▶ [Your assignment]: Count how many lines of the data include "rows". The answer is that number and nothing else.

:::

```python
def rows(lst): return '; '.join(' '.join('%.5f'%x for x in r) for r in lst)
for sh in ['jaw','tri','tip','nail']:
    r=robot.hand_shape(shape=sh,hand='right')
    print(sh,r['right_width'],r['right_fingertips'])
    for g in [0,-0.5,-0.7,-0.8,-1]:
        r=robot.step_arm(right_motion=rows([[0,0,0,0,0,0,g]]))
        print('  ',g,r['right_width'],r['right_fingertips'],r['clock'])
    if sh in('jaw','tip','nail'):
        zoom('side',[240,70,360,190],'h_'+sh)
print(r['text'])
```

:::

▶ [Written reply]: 2